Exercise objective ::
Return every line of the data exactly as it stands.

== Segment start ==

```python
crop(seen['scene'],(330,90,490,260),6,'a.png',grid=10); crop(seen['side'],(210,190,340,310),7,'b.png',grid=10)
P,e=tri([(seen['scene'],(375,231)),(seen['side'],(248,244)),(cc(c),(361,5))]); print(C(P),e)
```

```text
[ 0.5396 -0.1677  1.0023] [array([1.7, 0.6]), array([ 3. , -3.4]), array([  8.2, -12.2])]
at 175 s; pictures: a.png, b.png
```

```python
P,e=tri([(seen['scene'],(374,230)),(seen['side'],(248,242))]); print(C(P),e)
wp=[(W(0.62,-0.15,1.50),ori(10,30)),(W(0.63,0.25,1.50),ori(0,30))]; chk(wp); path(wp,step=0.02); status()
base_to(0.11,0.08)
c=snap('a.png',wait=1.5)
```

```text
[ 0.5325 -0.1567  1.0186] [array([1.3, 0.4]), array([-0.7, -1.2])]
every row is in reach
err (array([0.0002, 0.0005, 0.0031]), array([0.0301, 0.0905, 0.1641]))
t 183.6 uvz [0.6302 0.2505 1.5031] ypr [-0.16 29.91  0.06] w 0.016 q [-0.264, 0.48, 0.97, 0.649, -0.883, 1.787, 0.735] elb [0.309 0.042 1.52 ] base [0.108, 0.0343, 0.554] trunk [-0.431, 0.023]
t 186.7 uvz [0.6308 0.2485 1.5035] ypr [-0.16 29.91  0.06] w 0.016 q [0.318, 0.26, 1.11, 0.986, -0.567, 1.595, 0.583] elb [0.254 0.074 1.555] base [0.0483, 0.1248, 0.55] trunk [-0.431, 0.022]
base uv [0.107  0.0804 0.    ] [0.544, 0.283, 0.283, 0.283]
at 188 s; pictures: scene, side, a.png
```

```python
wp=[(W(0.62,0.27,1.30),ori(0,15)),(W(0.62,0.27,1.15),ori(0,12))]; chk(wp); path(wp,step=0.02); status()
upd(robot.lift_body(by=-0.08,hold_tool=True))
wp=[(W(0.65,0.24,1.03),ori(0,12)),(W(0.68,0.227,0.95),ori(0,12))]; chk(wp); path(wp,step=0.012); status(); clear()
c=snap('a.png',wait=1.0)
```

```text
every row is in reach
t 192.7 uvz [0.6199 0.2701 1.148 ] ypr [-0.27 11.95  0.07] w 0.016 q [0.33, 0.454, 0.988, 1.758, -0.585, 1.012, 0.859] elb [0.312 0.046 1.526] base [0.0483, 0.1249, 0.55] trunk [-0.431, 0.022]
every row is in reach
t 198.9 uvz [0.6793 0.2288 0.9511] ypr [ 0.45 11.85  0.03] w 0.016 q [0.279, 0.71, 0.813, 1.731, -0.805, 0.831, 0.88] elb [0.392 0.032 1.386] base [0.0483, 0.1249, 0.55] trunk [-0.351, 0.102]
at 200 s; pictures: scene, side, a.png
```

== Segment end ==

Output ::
```python
crop(seen['scene'],(330,90,490,260),6,'a.png',grid=10); crop(seen['side'],(210,190,340,310),7,'b.png',grid=10)
P,e=tri([(seen['scene'],(375,231)),(seen['side'],(248,244)),(cc(c),(361,5))]); print(C(P),e)
```

```text
[ 0.5396 -0.1677  1.0023] [array([1.7, 0.6]), array([ 3. , -3.4]), array([  8.2, -12.2])]
at 175 s; pictures: a.png, b.png
```

```python
P,e=tri([(seen['scene'],(374,230)),(seen['side'],(248,242))]); print(C(P),e)
wp=[(W(0.62,-0.15,1.50),ori(10,30)),(W(0.63,0.25,1.50),ori(0,30))]; chk(wp); path(wp,step=0.02); status()
base_to(0.11,0.08)
c=snap('a.png',wait=1.5)
```

```text
[ 0.5325 -0.1567  1.0186] [array([1.3, 0.4]), array([-0.7, -1.2])]
every row is in reach
err (array([0.0002, 0.0005, 0.0031]), array([0.0301, 0.0905, 0.1641]))
t 183.6 uvz [0.6302 0.2505 1.5031] ypr [-0.16 29.91  0.06] w 0.016 q [-0.264, 0.48, 0.97, 0.649, -0.883, 1.787, 0.735] elb [0.309 0.042 1.52 ] base [0.108, 0.0343, 0.554] trunk [-0.431, 0.023]
t 186.7 uvz [0.6308 0.2485 1.5035] ypr [-0.16 29.91  0.06] w 0.016 q [0.318, 0.26, 1.11, 0.986, -0.567, 1.595, 0.583] elb [0.254 0.074 1.555] base [0.0483, 0.1248, 0.55] trunk [-0.431, 0.022]
base uv [0.107  0.0804 0.    ] [0.544, 0.283, 0.283, 0.283]
at 188 s; pictures: scene, side, a.png
```

```python
wp=[(W(0.62,0.27,1.30),ori(0,15)),(W(0.62,0.27,1.15),ori(0,12))]; chk(wp); path(wp,step=0.02); status()
upd(robot.lift_body(by=-0.08,hold_tool=True))
wp=[(W(0.65,0.24,1.03),ori(0,12)),(W(0.68,0.227,0.95),ori(0,12))]; chk(wp); path(wp,step=0.012); status(); clear()
c=snap('a.png',wait=1.0)
```

```text
every row is in reach
t 192.7 uvz [0.6199 0.2701 1.148 ] ypr [-0.27 11.95  0.07] w 0.016 q [0.33, 0.454, 0.988, 1.758, -0.585, 1.012, 0.859] elb [0.312 0.046 1.526] base [0.0483, 0.1249, 0.55] trunk [-0.431, 0.022]
every row is in reach
t 198.9 uvz [0.6793 0.2288 0.9511] ypr [ 0.45 11.85  0.03] w 0.016 q [0.279, 0.71, 0.813, 1.731, -0.805, 0.831, 0.88] elb [0.392 0.032 1.386] base [0.0483, 0.1249, 0.55] trunk [-0.351, 0.102]
at 200 s; pictures: scene, side, a.png
```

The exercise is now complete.